Driven To Write descends into facelift hell. Pray for us.

Today’s foray into facelift hades stems from recent past. The original 2003 R230 SL series was a good 65% less attractive than its far more accomplished (R129) forebear. Nevertheless, amongst the less than stellar offerings emerging from Sindelfingen under design chief, Professor Peter Pfeiffer during the post-Sacco era, R230 in its original form was at least broadly cohesive.
In the fond past such matters would have been beneath them – largely because the design would have been sufficiently well judged in the first place. In the old Vertical Affinity, Horizontal Homogeneity days Mercedes-Benz were never in the habit of carrying out anything but the most perfunctory of facelifts, but by 2008 Sindelfingen was well and truly in the fashion business.In order to bring the SL into line with the new corporate look, a more important looking nose was grafted on, and there’s really no gentle way of saying this – it was frightful. With Pfeiffer’s retirement that year, this facelift was not to prove much of a swansong. But then, his prior output didn’t amount to much of a legacy either.

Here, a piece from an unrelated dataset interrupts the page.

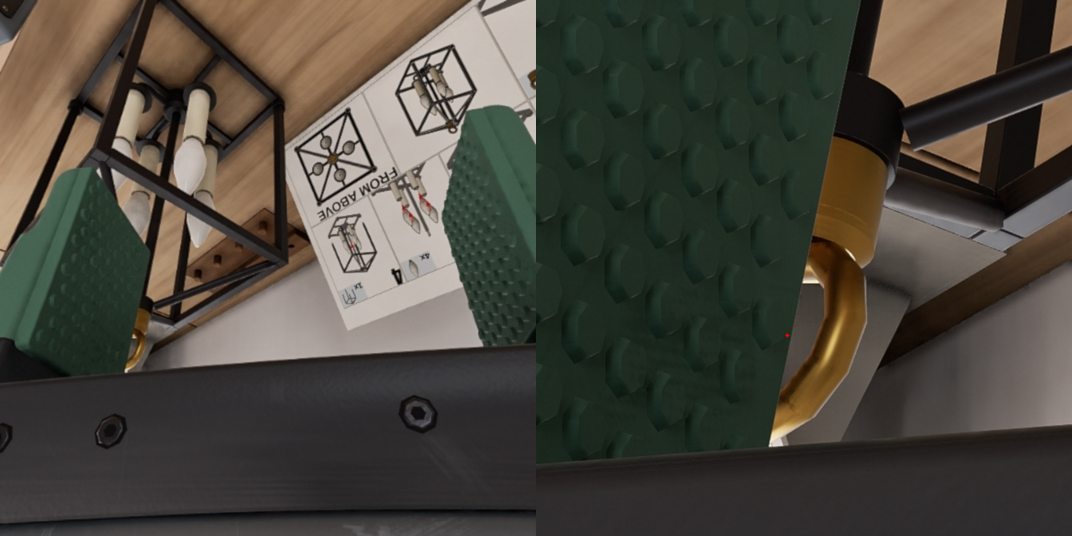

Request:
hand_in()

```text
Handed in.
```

As a statement of intent however, it was profoundly eloquent, Gorden Wagener’s current ‘dona es requiem’ demonstrating the whole SL concept is well overdue a decent burial – or a total reinvention.
It doesn’t look like the most crass or outrageous of facelifts to me but hey, we all have our pet hates…
It clearly isn’t a fine example of the art of facelifting, but what’s more impertinent is how it thwarts Mercedes’ ethos of yore – or, as could be argued, how it exemplifies the new thinking at Mercedes-Benz. Stylistic longevity is an even lower priority for Gorden Wagener than it was for the weak Peter Pfeiffer, so he wouldn’t have minded severely altering a design that had been rather faddish in the first place.
Applying this logic, we can expect delightful things once the Daimler board allows funding to spruce up the current SL in light of disappointing sales figures.